Is Obama undervalued, Part Two

In January, I argued that Obama was “undervalued.” Since then, probably against the odds, Obamacare has been enacted. Nonetheless (or perhaps in part for this reason), Obama “shares” can be had at below their January price. For example, this week a poll showed him running slightly behind Mike Huckabee and Mitt Romney, and even with Sarah Palin.
But I still say that Obama was, and is, undervalued. As with any president, his poll numbers must be viewed in the context of economic conditions. In this economy, running more or less even with the top Republican contenders should not be too disheartening for Obama and his supporters.
We don’t know what the economy will be like two years from now.

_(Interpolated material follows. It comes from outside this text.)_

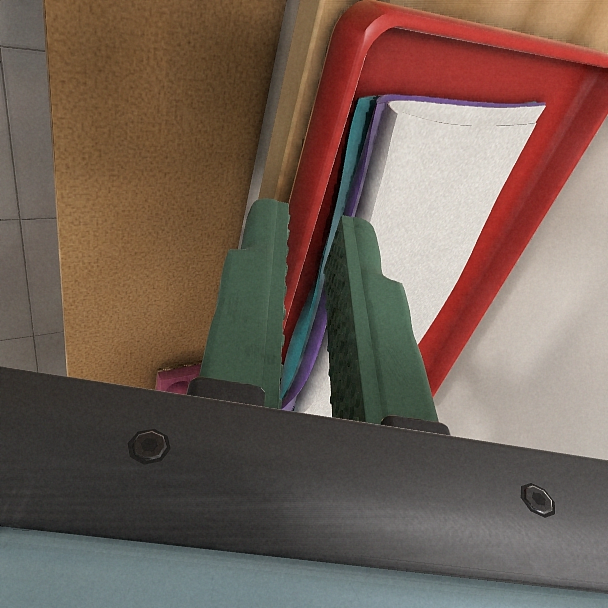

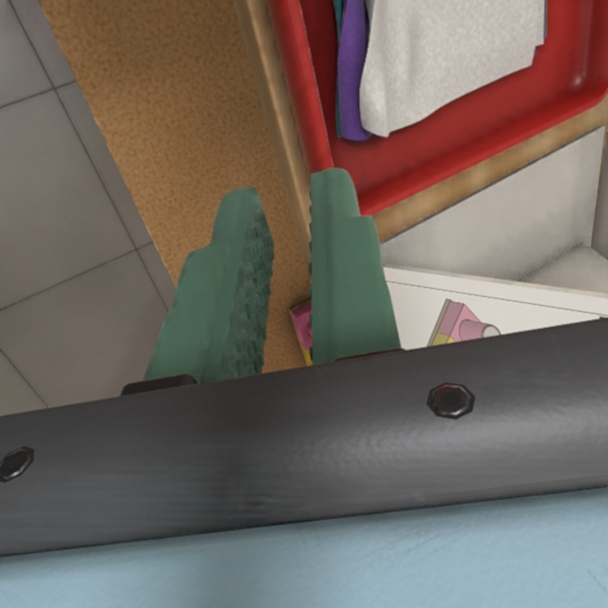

But more likely than not it will have improved appreciably. If so, I believe Obama stands a pretty good chance of winning re-election.
Charles Kratuhammer is even more bullish on Obama stock. He can easily see a future in which the president is re-elected and in which another “burst of ideological energy” produces transformative legislation on a scale comparable to what we have already witnessed.

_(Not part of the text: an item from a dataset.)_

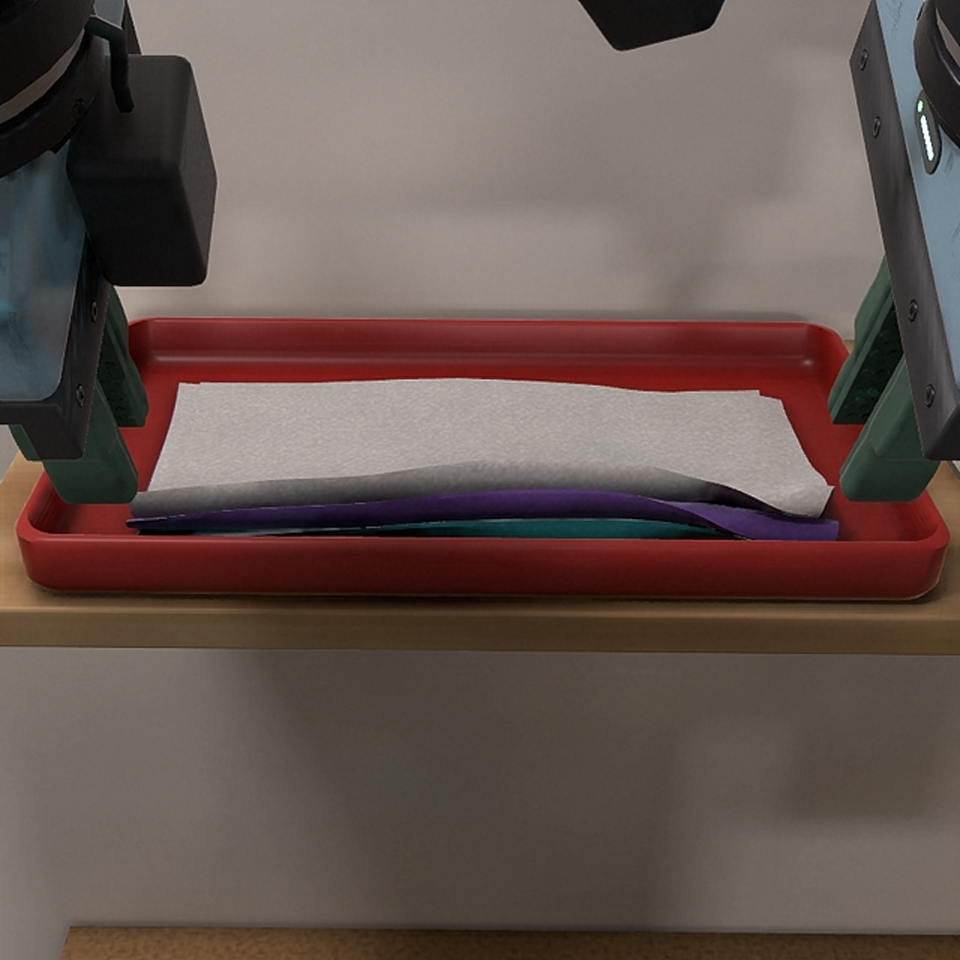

I’m pretty skeptical about the second part of this scenario. First, history tells us that second terms rarely produce transformation on anything like the scale of first terms. Second, Obama almost certainly will not have the kind of Congress in his second term that he has had during the past two years. The electorate may be willing to give Obama a second term, but it probably will want to have in place a Congress that can be trusted to keep him somewhat in check.

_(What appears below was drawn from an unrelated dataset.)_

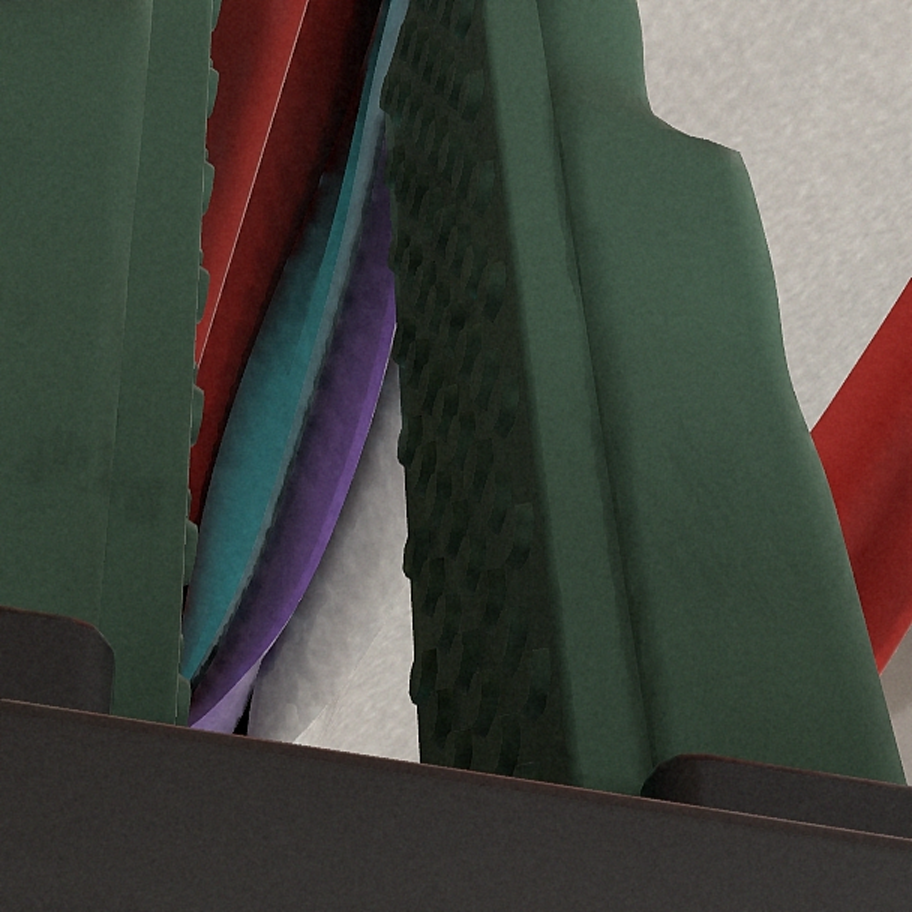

In fact, as Krauthammer points out, such a Congress is very likely to be in place by January 2011. And the Democrats will struggle not to lose even more Senate seats in 2012 because they will be defending so many of them, including seats in red states like Montana, Virginia, Nebraska, North Dakota, and Florida. Republicans will be defending red state seats plus Olympia Snowe’s.
If re-elected, Obama will still be capable of much mischief, of course. But fortunately the prospects for another two years resembling 2009 and 2010 don’t seem very good.